El decreto apunta a una reforma total de la Ley de Inteligencia Nacional (25.520), que contempla la creación de organismos y la redefinición de funciones. En él, se ratifica la SIDE como órgano superior y rector del sistema de inteligencia, integrada a su vez por el Servicio de Inteligencia Argentino (SIA), la Agencia Nacional de Contrainteligencia (ANC), la Agencia Federal de Ciberinteligencia (AFC) y la Inspectoría General de Inteligencia.
La SIDE concentrará la aprobación y control de presupuestos de inteligencia, así como la supervisión de gastos reservados. Además, estará habilitada a solicitar apoyo técnico o logístico de las Fuerzas Armadas y de seguridad, una medida que alerta la posible militarización de tareas internas.
Lejos de atender el interés nacional, la subordinación de las Fuerzas Armadas a la seguridad interna responde a lo encomendado por el jefe del Comando Sur de los Estados Unidos en su última visita al país.
La reforma también contempla cambios en la inteligencia militar. Se disuelve la Dirección Nacional de Inteligencia Estratégica Militar del Ministerio de Defensa y se desplazan sus funciones y recursos a la Dirección General de Inteligencia del Estado Mayor Conjunto.

El decreto detalla, además, que la Agencia de Seguridad Nacional (ASN) pasará a llamarse Agencia Nacional de Contrainteligencia (ANC) y tendrá la misión de “prevenir y detectar amenazas estratégicas internas”.
En el comunicado, el gobierno justifica la necesidad de mantener el carácter “encubierto” de todas las actividades de inteligencia “con el fin de minimizar el Riesgo Estratégico Nacional”. También asegura la prohibición a realizar espionaje por motivos ideológicos, religiosos o políticos, o por ejercer influencia sobre partidos, medios y opinión pública. Sin embargo, los reiterados insultos del presidente a sus adversarios políticos ponen en duda todo argumento en defensa de derechos fundamentales y garantías constitucionales.

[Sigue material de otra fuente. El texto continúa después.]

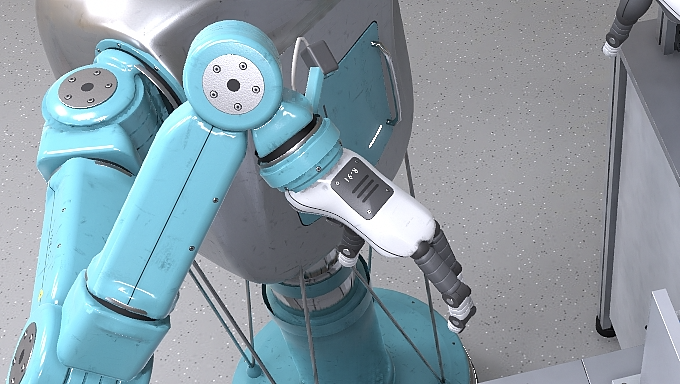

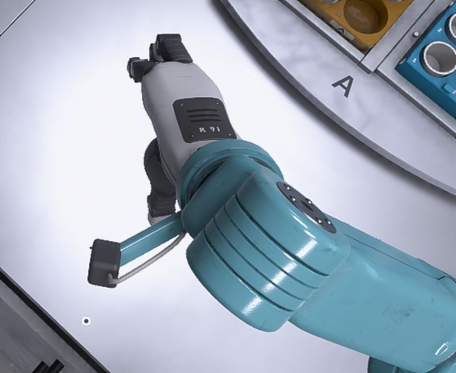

Esta reestructuración se explica como un equilibrio de poderes entre las figuras cercanas al presidente, principalmente Karina Milei y Santiago Caputo, que mantuvieron en los últimos años una interna latente.
Santiago Caputo se desempeña como “asesor presidencial” sin ocupar ningún cargo oficial formalmente, pero concentra el manejo de una SIDE fortalecida. Fue decisión suya el nombramiento de Cristian Auguadra como el nuevo secretario de Inteligencia.
Por su parte, Karina Milei asegura para uno de los suyos, el jefe de gabinete Manuel Adorni, el control sobre el nuevo Centro Nacional de Ciberseguridad (CNC), integrado además en la esfera de la Secretaría de Ciencia, Técnica e Innovación. Anteriormente, ciberseguridad y ciberinteligencia estaban contempladas en la SIDE.

La publicación del decreto en pleno receso legislativo implica que se demore su tratamiento en el Congreso. Para que el DNU pierda vigencia debe ser rechazado por las dos cámaras.
En este contexto, los acuerdos que el oficialismo pueda cerrar con otros sectores serán decisivos. Provincias Unidas ya emitió un primer comunicado declarando su abierta negativa y aún no se sabe qué postura tomará el PRO.
Además de la ya sabida enemistad entre Mauricio Macri y Santiago Caputo, cabe recordar que en 2024 el PRO votó en rechazo al DNU que otorgaba cien mil millones de pesos a la restituida Secretaría de Inteligencia a cargo del asesor libertario.